The Canadian financial stocks have really been making up for lost time over the past year or so. And while it seems like prime time to take a bit of profit off the table now that they’re coming in hot during the scariest time of the year – or, at the very least, a more volatile ride than the summer months – I do think that the insurers could continue to reward their shareholders with continued capital gains alongside more dividend hikes.
To put it simply, the big insurers are heating up, and with so much strength across the board, perhaps it’s not all too bad an idea for value investors to be buyers of strength.
The insurance stocks are getting overheated, but they’re far from expensive
Sure, buying high and selling higher is typically how value investors place bets. But given price-to-earnings (P/E) ratios aren’t exactly what you’d consider overextended (actually, they still look too low given their newfound strength), I think hanging on for the ride higher could be a profitable strategy. Of course, the tides could turn on a dime, especially if Canada’s economy starts to feel more of that tariff hit.
Either way, I think it’s full speed ahead for the insurers. And while the stakes are higher, I’d also argue that the fundamentals are improving at such a pace that shares of a well-run insurance firm may stand to get cheaper as they move higher, even though they look pricier based on traditional valuation metrics.

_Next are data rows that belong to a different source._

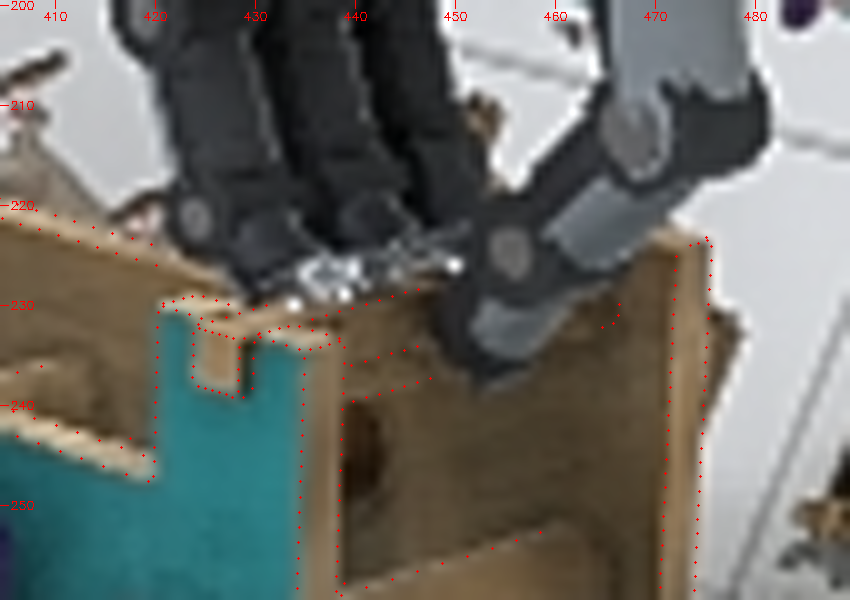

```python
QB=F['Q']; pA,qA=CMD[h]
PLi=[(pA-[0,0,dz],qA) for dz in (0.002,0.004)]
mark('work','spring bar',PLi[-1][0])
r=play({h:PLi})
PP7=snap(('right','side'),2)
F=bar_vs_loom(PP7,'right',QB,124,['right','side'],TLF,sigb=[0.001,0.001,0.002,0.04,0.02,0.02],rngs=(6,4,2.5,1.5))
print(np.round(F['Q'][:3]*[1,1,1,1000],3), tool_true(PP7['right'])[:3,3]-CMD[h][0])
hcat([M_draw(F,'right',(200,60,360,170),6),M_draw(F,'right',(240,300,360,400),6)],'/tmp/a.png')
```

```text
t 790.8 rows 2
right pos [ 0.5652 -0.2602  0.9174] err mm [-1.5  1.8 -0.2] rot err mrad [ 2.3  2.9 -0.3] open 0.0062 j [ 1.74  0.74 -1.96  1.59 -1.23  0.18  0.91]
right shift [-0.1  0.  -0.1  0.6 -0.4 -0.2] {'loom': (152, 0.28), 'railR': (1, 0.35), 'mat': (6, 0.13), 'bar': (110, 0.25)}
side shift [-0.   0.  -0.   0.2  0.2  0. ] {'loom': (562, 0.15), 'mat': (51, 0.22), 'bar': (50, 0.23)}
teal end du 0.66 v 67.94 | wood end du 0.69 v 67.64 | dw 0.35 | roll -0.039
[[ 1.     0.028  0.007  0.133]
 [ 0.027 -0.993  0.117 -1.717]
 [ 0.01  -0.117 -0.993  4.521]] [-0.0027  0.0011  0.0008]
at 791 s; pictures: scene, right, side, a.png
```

Though time will tell, I do think the insurance stocks aren’t finished rallying, especially as they continue posting great results in a market environment that’s robust, but certainly not free from worry.
Great-West Lifeco
First up, we have Great-West Lifeco (TSX:GWO), a highly underrated insurance play that I’ve encouraged value seekers to check out when the dividend yield was still swollen and above 5%. Nowadays, shares have gained enough that the yield is at 4.4%.
Now up over 41% in two years, GWO stock is as hot as many Canadian tech plays. Indeed, the growth spurt is pretty unexpected for an insurer and wealth manager that went sideways for nearly a decade before its big 2023 breakout.
Personally, I think the multi-year bull run has legs, as the firm continues posting strength across the board while unlocking operational efficiencies left and right. Of course, the current environment, which bodes well for insurers, is a huge help. However, the firm’s underwriting track record is helping Great-West really pull ahead of the pack. I think its solid underwriting is its main source of a moat.
While the latest (second) quarter saw robust growth, I do think that the U.S. retirement business needs to get on track if GWO shares are to continue this pace. Of course, another 40% or so in returns in two years seems mostly out of the question. Either way, the firm has proven itself as a high-level operator and one that’s worthy of a multiple far higher than 13.7 times trailing price-to-earnings (P/E).